On Mon, Jul 25, 2011 at 12:41:59AM +0200, Tollef Fog Heen wrote:
> ]] Wouter Verhelst 
> Hi Wouter,
> | At any rate, by not wanting to do scripts, you're making life harder for
> | yourself, since now you suddenly have to implement everything what
> | people have trivially done in shell scripts for years in C. Writing
> | flawless C isn't exactly easy either[1], and even if systemd's author is
> | a perfect coder (which he isn't, since perfection does not exist),
> | there's going to be a need to have some other people write some systemd
> | module at some point in the future, since 'plain' systemd doesn't do
> | what their software requires, or what their corporate environment likes,
> | or whatever, and they're going to make mistakes.
> There's not such thing as a systemd module.  (I assume you're not
> talking about the systemd units which is the collective name for mounts,
> services and so on.)

I saw someone point to files in /usr somewhere from the systemd package
that seemed a like modules to me, but I could have misunderstood what
they were.

What matters is not whether it's a loadable module or a separate process
or whatever, but that it's a piece of C code specifically written to
extend systemd functionality, which would previously have been written
in a script.

> | And as a result, rather than have an initscript that does the
> | equivalent of "killall -KILL -1", you're going to have someone
> | implement socket enablement (or whatever it's called) incorrectly,
> | thereby creating a remotely exploitable buffer overflow.
> If you need socket activation, you obviously have to write the code to
> do so.  There is nothing in systemd itself that requires you to use
> socket activation unless it actually gains you something.
> I have no idea why you are confusing the idea of stopping a service
> using (or doing a reload) using killall and socket activation, unless
> you're just doing this to rant, though.  Please grab me here at debconf
> (or send email) if you're interested in having a discussion about it.

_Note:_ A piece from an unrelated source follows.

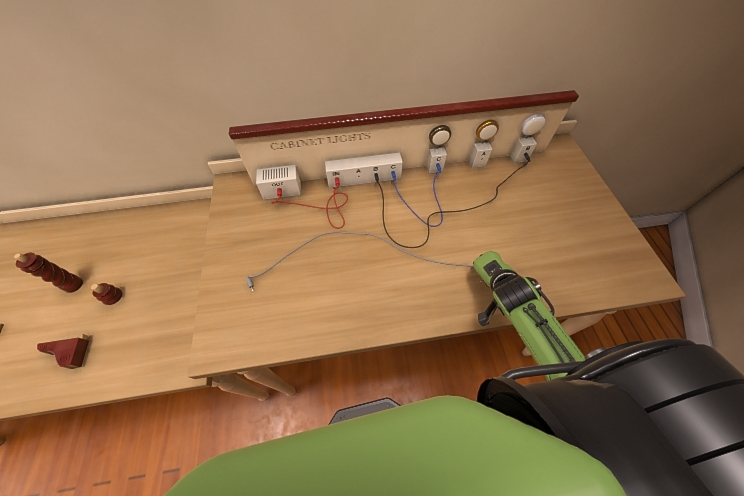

To be perfectly frank, I'm not interested in systemd; it's just that I'm
sceptical about it, and about its motives.

That doesn't mean I'm opposed to it being uploaded, or even to it being
made the default if it can be done in a technically sound way that would
not either make the kFreeBSD ports impossible, or require SysV
initscripts, *and* systemd unit files, *and* upstart stuff, and so on ad

I've seen people suggest in this thread to use some script to convert
systemd unit files to sysv init scripts, and/or to whatever upstart
calls its configuration; and while I can see that being done, I wonder
whether using systemd files as 'source' for the conversion would be the
better option, as opposed to something a little more under our
control--if some other init system were to have a feature that systemd
does not support, then this feature could not be used by Debian
packages, since there's no way to implement it in a systemd unit file.

We've implemented similar meta configuration for cron implementations,
window manager menu systems, and a multitude of other things. I don't
see why we couldn't do the same for init systems.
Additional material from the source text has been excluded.